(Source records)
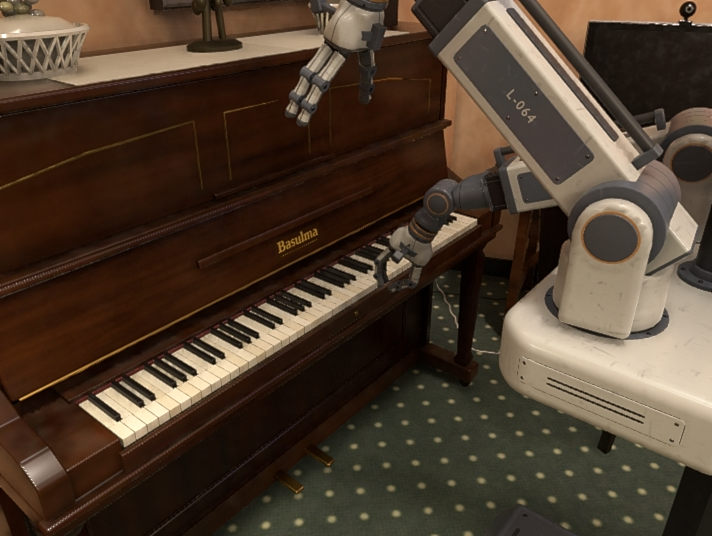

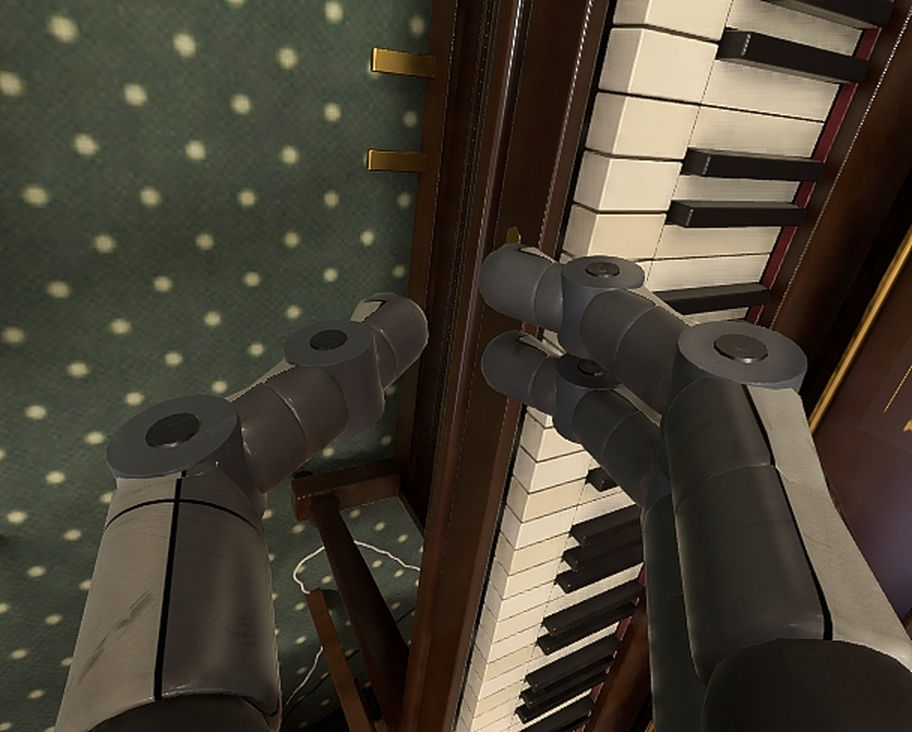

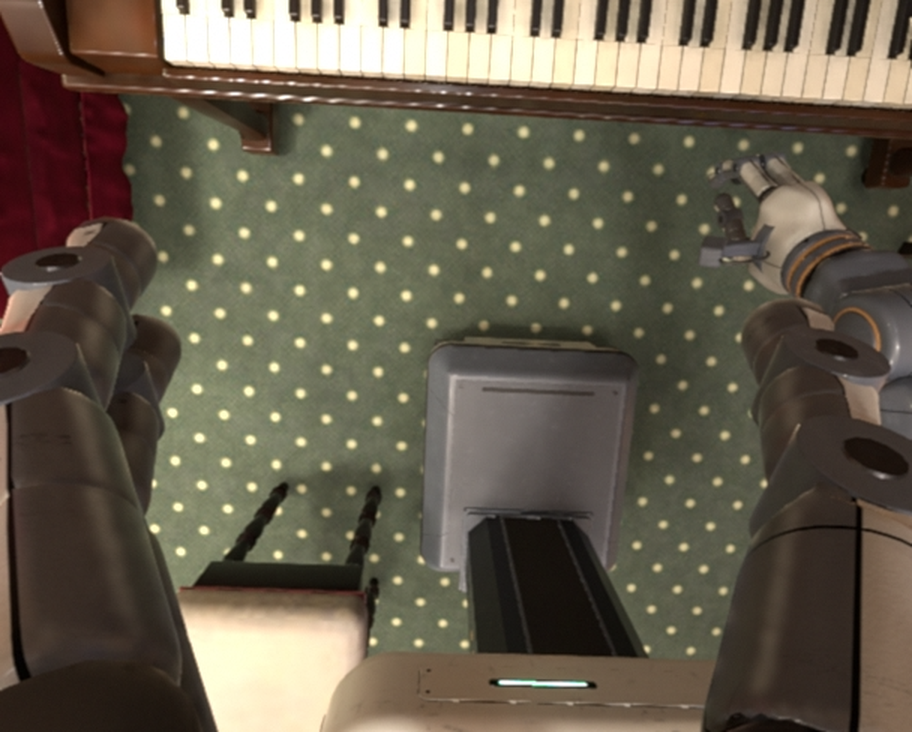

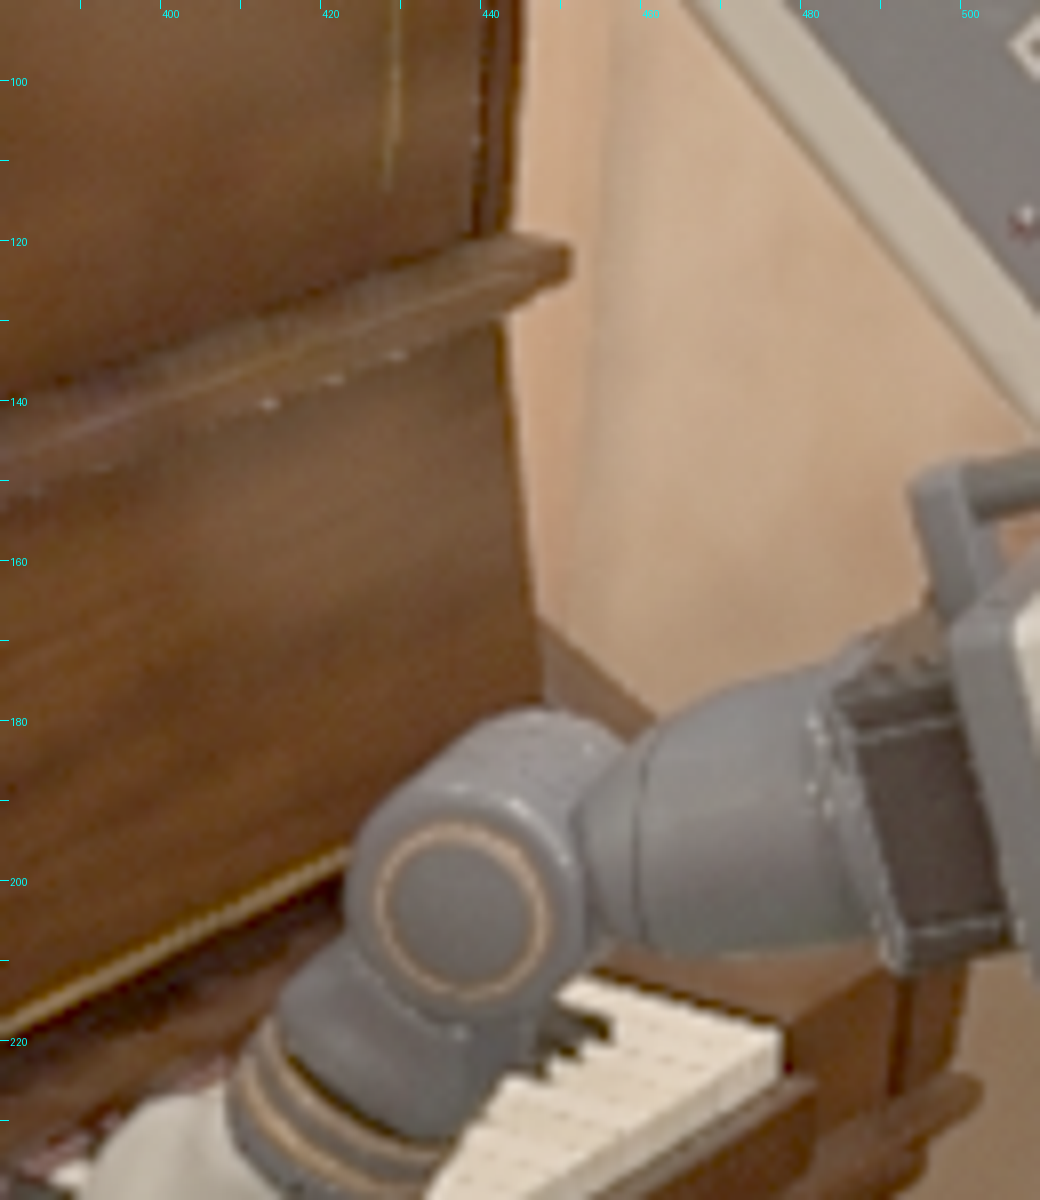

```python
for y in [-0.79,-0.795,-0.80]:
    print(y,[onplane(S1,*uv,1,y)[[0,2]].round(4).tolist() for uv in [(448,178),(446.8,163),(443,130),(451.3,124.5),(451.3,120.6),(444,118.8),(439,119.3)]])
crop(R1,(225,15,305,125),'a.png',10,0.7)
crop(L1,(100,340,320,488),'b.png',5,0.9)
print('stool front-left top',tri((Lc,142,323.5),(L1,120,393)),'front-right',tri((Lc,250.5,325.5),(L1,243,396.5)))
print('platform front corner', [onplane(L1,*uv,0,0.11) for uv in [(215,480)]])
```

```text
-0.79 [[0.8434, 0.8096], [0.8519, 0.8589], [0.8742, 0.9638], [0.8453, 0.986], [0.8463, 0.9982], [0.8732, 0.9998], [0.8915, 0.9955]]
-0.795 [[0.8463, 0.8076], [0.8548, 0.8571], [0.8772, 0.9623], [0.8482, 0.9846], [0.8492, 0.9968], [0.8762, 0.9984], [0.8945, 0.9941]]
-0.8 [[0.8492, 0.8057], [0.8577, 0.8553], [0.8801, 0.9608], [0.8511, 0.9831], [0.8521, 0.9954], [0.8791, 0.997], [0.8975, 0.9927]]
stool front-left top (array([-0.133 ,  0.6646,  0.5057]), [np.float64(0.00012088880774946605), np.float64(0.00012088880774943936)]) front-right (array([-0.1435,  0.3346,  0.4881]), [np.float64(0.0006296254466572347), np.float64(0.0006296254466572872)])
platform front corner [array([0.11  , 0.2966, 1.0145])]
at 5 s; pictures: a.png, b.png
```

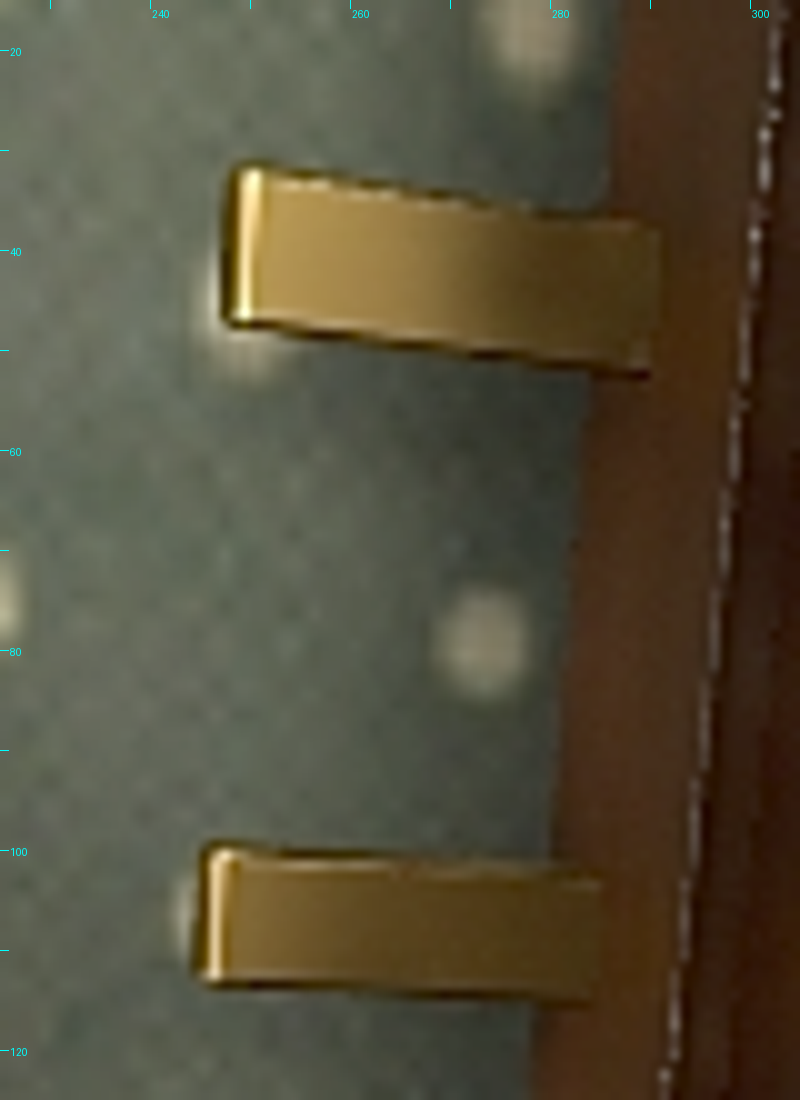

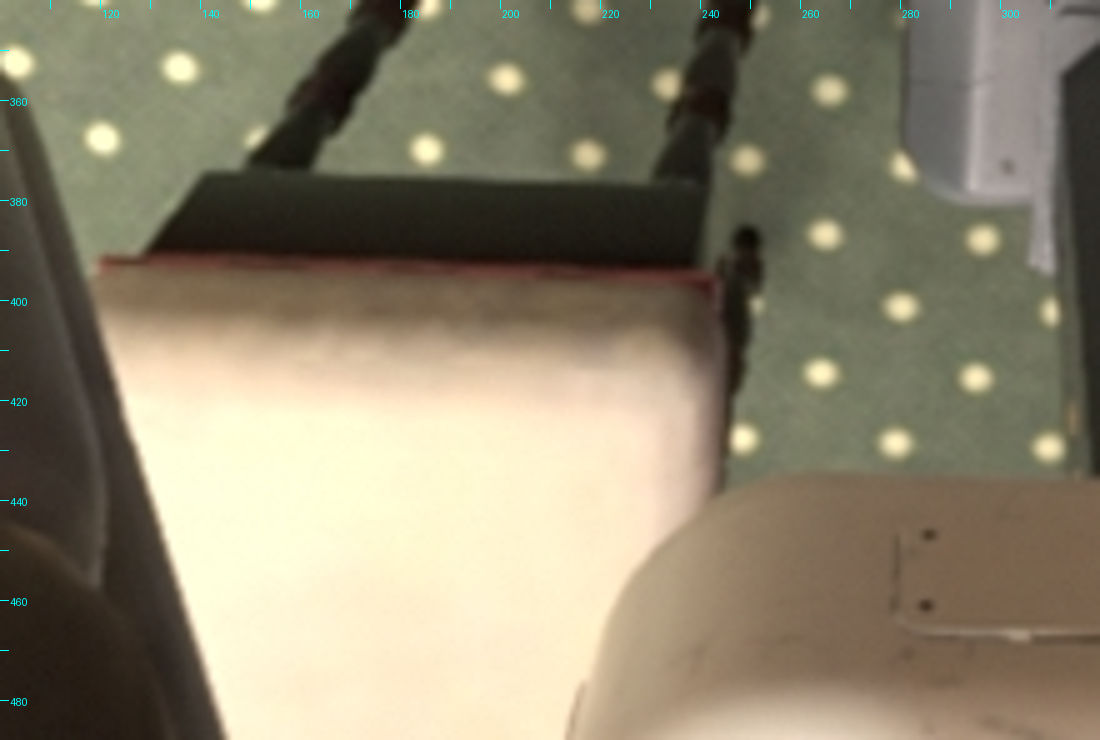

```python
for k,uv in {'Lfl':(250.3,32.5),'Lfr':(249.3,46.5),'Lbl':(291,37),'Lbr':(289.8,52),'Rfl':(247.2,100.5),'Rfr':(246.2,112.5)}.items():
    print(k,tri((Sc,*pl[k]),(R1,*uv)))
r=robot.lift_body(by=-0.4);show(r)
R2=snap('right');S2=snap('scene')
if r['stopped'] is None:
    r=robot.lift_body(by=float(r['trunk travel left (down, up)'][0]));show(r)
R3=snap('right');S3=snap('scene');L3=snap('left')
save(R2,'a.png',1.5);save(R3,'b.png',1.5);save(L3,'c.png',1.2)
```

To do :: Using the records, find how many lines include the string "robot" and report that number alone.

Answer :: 2